The declarations were filed in court by government lawyers only after U.S. Judge Jeffrey White in San Francisco, who is overseeing the case, ordered them to fully process the Electronic Frontier Foundation's FOIA request for documents showing lobbying contacts by the telecoms. The government initially resisted even responding to the FOIA request, but White found that disclosure was in the public interest because it "may enable the public to participate meaningfully in the debate over" the pending surveillance legislation.

Director of National Intelligence Mike McConnell has already been hemmed in on this issue:

Four former senior intelligence officials wrote a strong letter yesterday to Director of National Intelligence McConnell, calling the Administration's hard line on telecom immunity an impediment to negotiations on the pending FISA legislation.

The letter, signed by former Senior Director for Combating Terrorism at the National Security Council Rand Beers, former head of counterterrorism at the National Security Council Richard A. Clarke, former Deputy National Security Advisor Lt. Gen. Donald Kerrick and former assistant general counsel at the CIA Suzanne Spaulding, acknowledges that the "sunset of the Protect America Act (PAA) does not put America at greater risk."
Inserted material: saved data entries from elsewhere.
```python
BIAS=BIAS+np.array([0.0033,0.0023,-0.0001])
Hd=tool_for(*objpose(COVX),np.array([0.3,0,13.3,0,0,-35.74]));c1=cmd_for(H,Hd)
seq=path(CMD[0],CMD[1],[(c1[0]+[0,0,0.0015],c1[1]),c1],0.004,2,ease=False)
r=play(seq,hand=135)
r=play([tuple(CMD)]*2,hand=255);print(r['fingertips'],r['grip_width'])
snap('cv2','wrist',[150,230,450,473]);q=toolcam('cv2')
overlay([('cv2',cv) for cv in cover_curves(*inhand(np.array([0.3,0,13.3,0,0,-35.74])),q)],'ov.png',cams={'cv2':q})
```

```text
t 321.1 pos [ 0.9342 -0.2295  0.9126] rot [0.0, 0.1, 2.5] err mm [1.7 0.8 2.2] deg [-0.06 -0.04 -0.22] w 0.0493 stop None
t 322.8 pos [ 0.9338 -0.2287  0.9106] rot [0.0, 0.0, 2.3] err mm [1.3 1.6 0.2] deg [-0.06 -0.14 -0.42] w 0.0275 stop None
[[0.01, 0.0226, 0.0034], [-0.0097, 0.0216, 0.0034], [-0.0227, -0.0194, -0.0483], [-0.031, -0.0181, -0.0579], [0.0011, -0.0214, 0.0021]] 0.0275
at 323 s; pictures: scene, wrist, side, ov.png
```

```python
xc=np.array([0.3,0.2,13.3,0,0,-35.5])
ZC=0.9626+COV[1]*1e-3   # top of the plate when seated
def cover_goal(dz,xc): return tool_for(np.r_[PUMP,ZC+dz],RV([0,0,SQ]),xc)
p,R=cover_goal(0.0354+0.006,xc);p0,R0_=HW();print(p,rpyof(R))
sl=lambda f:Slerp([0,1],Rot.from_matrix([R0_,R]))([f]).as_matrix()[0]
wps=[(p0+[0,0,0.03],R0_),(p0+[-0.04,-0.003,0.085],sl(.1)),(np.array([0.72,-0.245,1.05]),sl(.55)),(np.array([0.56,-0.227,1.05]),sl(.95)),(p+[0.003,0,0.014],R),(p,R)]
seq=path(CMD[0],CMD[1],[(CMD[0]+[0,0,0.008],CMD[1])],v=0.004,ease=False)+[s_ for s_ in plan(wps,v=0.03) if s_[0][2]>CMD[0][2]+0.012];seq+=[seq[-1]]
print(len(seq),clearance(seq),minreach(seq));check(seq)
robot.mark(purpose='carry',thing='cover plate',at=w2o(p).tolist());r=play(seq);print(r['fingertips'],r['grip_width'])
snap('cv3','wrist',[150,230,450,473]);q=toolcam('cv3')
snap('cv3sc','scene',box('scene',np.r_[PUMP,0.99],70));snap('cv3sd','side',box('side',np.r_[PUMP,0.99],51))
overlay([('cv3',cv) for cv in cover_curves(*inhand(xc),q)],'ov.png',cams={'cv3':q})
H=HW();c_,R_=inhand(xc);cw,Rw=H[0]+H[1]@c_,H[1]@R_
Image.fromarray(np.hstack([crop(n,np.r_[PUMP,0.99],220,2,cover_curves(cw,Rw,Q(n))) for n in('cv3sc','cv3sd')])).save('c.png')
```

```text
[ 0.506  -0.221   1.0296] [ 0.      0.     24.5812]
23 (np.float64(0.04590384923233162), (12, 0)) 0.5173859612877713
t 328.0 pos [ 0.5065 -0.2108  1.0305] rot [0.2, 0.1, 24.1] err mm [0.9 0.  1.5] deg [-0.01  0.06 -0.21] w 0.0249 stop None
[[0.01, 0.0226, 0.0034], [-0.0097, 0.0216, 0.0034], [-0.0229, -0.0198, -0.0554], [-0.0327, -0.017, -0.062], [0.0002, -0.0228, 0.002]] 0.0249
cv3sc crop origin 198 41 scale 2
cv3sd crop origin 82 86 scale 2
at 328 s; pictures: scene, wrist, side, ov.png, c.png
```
These intelligence professionals note that "[t]elecommunications companies will continue to cooperate with lawful government requests, particularly since FISA orders legally compel cooperation with the government," and find it unclear that "the immunity debate will affect our surveillance capabilities," as McConnell had asserted. Contrary to the Bush Administration's dire claims, the letter notes that the "intelligence community currently has the tools it needs to acquire surveillance of new targets and methods of communication."

NO IMMUNITY. That should be the rallying cry of everyone who gives a shit. It cannot and should not happen, ever. These lawsuits must go forward and we must know what was done in our name to spy on Americans. The only way to go forward is to reveal what was done, come clean about it, let the trials happen, let the guilty be tried as well, and trust in the rule of law.

And, as if this needs to be said, we should never tolerate fearmongering, crying wolf, or plain basic lying designed to incite fear of terrorist attack. We need our intelligence agencies to operate as transparently as possible and without politicizing their mission:

Q: Even if it's perception, how do you deal with that? You have to do public relations, I assume.

A: Well, one of the things you do is you talk to reporters. And you give them the facts the best you can. Now part of this is a classified world. The fact we're doing it this way means that some Americans are going to die, because we do this mission unknown to the bad guys because they're using a process that we can exploit and the more we talk about it, the more they will go with an alternative means and when they go to an alternative means, remember what I said, a significant portion of what we do, this is not just threats against the United States, this is war in Afghanistan and Iraq.

Q. So you're saying that the reporting and the debate in Congress means that some Americans are going to die?

A. That's what I mean. Because we have made it so public. We used to do these things very differently, but for whatever reason, you know, it's a democratic process and sunshine's a good thing. We need to have the debate. The reason that the FISA law was passed in 1978 was an arrangement was worked out between the Congress and the administration, we did not want to allow this community to conduct surveillance, electronic surveillance, of Americans for foreign intelligence unless you had a warrant, so that was required. So there was no warrant required for a foreign target in a foreign land. And so we are trying to get back to what was the intention of '78. Now because of the claim, counterclaim, mistrust, suspicion, the only way you could make any progress was to have this debate in an open way.

I think the intention of the FISA law was to keep the Executive Branch from abusing its powers, and not to give cover to the Republican Party thirty years after the fact, but I'm funny that way. I pay attention. Telling the American people that they're going to die--your Republican Party in action.